FRAUD — FOURTH CAUSE OF ACTION
Defendants next argue that the Fourth Cause of Action for Intentional Misrepresentation is not alleged with adequate specificity and is precluded by the parol evidence rule. (Demurrer at pp. 6–7.)
The court first notes that the parol evidence argument is without merit. The rule prohibiting the introduction of parol evidence of prior agreements is a rule designed to shape contract interpretation: “It provides that when parties enter an integrated written agreement, extrinsic evidence may not be relied upon to alter or add to the terms of the writing.” (Riverisland Cold Storage, Inc. v. Fresno-Madera Production Credit Assn. (2013) 55 Cal.4th 1169, 1174.) On the other hand, “Parol evidence is always admissible to prove fraud, and it was never intended that the parol evidence rule should be used as a shield to prevent the proof of fraud.” (Id. at p. 1180–81.) Thus Defendants may not rely on the parol evidence rule to defeat a fraud claim.
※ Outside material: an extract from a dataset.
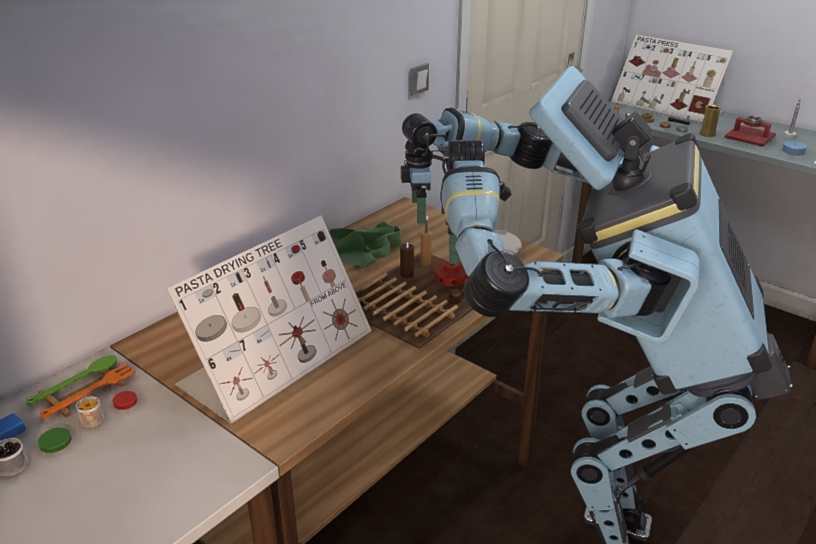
However, the court agrees that the allegations of fraud in the FAC are insufficiently specific. The elements of fraud are: (1) misrepresentation (false representation, concealment, or nondisclosure); (2) knowledge of falsity (scienter); (3) intent to defraud or induce reliance; (4) justifiable reliance; and (5) damages. (See Lazar v. Superior Court (1996) 12 Cal.4th 631, 638.) It is well-established that “[t]o withstand a demurrer, the facts constituting every element of fraud must be alleged with particularity, and the claim cannot be salvaged by references to the general policy favoring the liberal construction of pleadings.” (Goldrich v. Natural Y Surgical Specialties, Inc. (1994) 25 Cal.App.4th 772, 782.) “This particularity requirement necessitates pleading facts which show how, when, where, to whom, and by what means the representations were tendered.” (Lazar, supra, 12 Cal.4th at p. 645 (internal quotation marks omitted).)
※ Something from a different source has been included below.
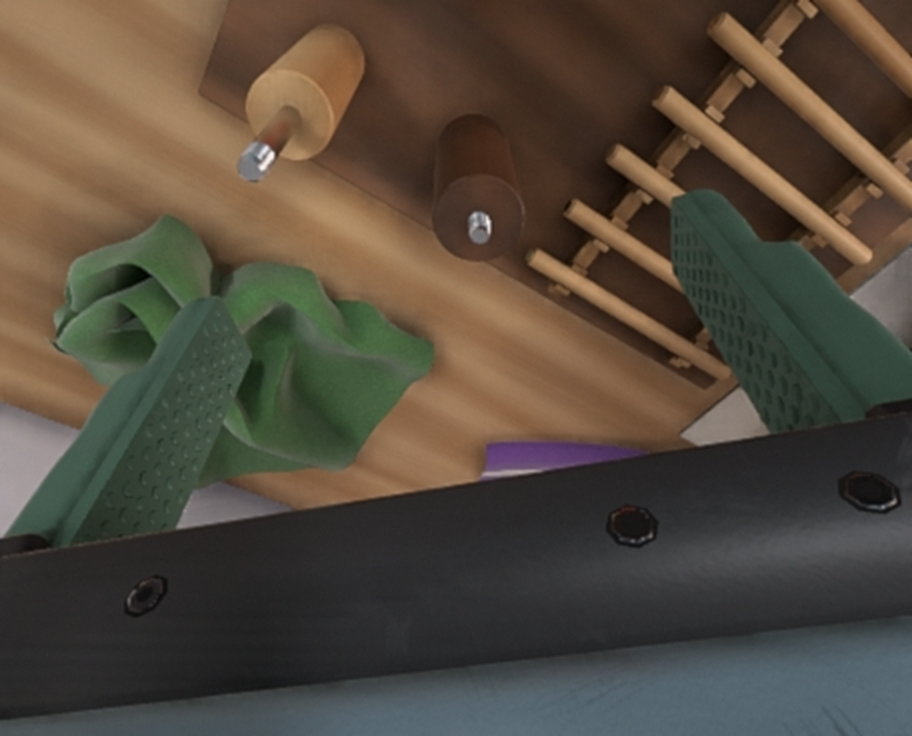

In the present FAC, it is pleaded that “defendants” made promises related to the presence of a key tenant and the monitoring and maintenance of the plaza, but it is not stated who made these statements, when, how, and in what capacity. (FAC ¶ 16.)
Accordingly, the Demurrer is SUSTAINED as to the Fourth Cause of Action for Intentional Misrepresentation, without leave to amend. (Jensen v. Home Depot, Inc. (2018) 24 Cal.App.5th 92, 97, internal quotation marks omitted.)
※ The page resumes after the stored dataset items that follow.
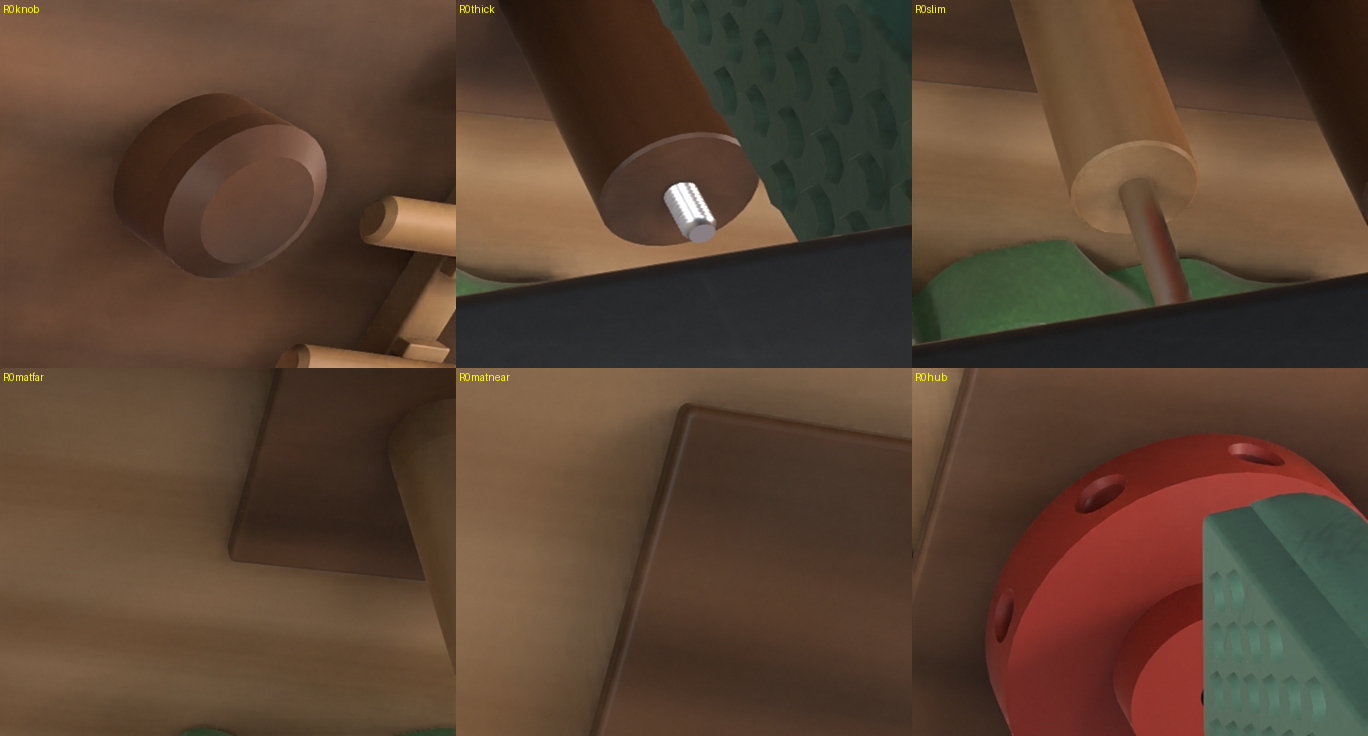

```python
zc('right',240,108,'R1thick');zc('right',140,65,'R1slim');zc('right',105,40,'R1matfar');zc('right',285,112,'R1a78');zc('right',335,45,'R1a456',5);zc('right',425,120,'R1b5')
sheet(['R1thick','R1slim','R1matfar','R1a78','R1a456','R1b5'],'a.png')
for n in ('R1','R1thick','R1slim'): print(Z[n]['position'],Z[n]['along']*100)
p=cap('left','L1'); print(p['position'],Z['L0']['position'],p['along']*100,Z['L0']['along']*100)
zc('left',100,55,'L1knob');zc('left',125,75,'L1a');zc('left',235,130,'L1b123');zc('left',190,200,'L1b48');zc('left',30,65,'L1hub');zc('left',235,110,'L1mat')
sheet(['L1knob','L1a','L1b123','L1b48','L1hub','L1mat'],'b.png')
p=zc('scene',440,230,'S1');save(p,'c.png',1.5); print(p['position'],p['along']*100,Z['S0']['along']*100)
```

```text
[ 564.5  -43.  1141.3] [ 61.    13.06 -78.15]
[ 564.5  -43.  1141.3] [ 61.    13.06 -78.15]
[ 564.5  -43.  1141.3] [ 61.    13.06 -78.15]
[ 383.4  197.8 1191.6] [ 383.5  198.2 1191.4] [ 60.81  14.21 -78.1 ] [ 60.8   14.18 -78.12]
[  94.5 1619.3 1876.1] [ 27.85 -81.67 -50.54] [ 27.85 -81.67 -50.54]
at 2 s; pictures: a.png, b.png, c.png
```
CONSPIRACY — FIFTH CAUSE OF ACTION
Defendants argue that the Fifth Cause of Action for Conspiracy is defective because it is pleaded in conclusory fashion and because the participants in the conspiracy are alleged to be agents of the entity committing the wrong. (Demurrer at pp. 8–9.)
A civil conspiracy however atrocious, does not per se give rise to a cause of action unless a civil wrong has been committed resulting in damage. The elements of an action for civil conspiracy are the formation and operation of the conspiracy and damage resulting to plaintiff from an act or acts done in furtherance of the common design. In such an action the major significance of the conspiracy lies in the fact that it renders each participant in the wrongful act responsible as a joint tortfeasor for all damages ensuing from the wrong, irrespective of whether or not he was a direct actor and regardless of the degree of his activity.
(Doctors’ Co. v. Superior Court (1989) 49 Cal.3d 39, 44, internal citations, alterations, and quotation marks omitted.)
The court agrees that the conspiracy allegations as presently pleaded are insufficient, because they allege only a conspiracy of a corporation with its agents, i.e. an impermissible conspiracy of a corporation with itself. (See Black v. Bank of America (1994) 30 Cal.App.4th 1, 6.) Accordingly, no conspiracy is properly pleaded here.
The Demurrer is SUSTAINED as to the Fifth Cause of Action, without leave to amend. (Jensen v. Home Depot, Inc. (2018) 24 Cal.App.5th 92, 97, internal quotation marks omitted.)